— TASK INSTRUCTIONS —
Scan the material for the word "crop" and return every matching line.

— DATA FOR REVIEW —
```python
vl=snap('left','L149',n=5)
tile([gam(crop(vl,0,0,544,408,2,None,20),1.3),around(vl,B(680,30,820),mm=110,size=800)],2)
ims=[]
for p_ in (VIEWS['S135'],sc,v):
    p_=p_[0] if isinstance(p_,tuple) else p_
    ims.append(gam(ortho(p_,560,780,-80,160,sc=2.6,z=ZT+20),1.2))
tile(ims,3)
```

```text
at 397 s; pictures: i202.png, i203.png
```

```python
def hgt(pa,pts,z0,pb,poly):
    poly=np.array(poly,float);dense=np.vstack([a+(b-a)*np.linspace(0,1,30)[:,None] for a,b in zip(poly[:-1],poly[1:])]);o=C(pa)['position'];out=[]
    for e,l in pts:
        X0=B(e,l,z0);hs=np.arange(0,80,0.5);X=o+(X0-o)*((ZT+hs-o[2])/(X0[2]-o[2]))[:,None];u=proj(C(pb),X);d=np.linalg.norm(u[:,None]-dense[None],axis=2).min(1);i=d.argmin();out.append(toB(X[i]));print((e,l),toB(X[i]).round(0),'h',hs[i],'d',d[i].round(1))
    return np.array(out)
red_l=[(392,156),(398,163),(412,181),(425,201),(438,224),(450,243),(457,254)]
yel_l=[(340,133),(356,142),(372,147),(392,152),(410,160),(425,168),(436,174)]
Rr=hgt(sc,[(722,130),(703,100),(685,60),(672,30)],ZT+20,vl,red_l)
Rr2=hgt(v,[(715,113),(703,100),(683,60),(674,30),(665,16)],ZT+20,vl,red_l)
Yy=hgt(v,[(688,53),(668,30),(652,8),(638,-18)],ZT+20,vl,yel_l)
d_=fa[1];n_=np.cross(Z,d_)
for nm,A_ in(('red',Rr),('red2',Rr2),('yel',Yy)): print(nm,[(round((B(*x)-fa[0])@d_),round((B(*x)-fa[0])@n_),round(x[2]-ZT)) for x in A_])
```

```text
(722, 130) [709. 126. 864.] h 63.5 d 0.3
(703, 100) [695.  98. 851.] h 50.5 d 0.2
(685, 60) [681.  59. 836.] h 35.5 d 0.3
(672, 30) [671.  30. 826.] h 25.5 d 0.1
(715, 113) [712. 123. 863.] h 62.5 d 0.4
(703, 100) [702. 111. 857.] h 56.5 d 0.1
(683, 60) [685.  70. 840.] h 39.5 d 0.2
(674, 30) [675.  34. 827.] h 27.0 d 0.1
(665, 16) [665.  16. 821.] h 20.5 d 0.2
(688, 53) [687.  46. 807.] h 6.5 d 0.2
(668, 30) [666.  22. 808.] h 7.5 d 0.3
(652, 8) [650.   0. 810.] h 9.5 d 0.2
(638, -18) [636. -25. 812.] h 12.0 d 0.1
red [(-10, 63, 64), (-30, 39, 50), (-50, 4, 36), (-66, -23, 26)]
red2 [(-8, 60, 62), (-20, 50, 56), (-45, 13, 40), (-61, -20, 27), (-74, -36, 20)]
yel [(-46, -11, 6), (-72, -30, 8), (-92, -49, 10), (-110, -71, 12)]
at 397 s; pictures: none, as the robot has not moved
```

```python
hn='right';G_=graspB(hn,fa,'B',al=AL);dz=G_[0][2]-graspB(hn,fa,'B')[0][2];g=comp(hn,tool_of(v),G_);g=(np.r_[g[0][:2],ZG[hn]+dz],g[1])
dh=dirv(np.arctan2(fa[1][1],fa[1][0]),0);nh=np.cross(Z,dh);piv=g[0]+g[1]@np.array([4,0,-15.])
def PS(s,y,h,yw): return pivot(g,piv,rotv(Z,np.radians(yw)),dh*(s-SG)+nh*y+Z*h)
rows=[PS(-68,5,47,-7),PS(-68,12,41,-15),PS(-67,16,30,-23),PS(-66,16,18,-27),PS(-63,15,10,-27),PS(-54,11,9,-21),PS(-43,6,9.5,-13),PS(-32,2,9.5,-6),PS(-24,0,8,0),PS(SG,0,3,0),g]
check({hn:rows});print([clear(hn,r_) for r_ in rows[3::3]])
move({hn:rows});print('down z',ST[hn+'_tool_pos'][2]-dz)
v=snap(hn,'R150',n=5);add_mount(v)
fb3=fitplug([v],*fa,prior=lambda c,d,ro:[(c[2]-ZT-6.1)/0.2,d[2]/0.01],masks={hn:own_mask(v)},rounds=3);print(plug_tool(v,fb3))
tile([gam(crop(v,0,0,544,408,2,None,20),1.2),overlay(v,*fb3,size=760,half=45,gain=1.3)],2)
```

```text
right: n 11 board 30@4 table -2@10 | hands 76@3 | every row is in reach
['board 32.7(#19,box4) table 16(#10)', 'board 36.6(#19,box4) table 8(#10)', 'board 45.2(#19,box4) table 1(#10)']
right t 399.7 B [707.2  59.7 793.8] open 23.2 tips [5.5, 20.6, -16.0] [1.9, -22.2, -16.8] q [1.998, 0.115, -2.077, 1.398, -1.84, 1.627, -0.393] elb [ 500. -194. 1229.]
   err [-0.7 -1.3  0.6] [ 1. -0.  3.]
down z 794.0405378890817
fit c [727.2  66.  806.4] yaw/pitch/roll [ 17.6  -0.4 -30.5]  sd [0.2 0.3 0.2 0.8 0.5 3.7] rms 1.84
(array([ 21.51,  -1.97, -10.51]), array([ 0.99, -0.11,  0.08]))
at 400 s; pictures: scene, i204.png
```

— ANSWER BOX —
tile([gam(crop(vl,0,0,544,408,2,None,20),1.3),around(vl,B(680,30,820),mm=110,size=800)],2)
tile([gam(crop(v,0,0,544,408,2,None,20),1.2),overlay(v,*fb3,size=760,half=45,gain=1.3)],2)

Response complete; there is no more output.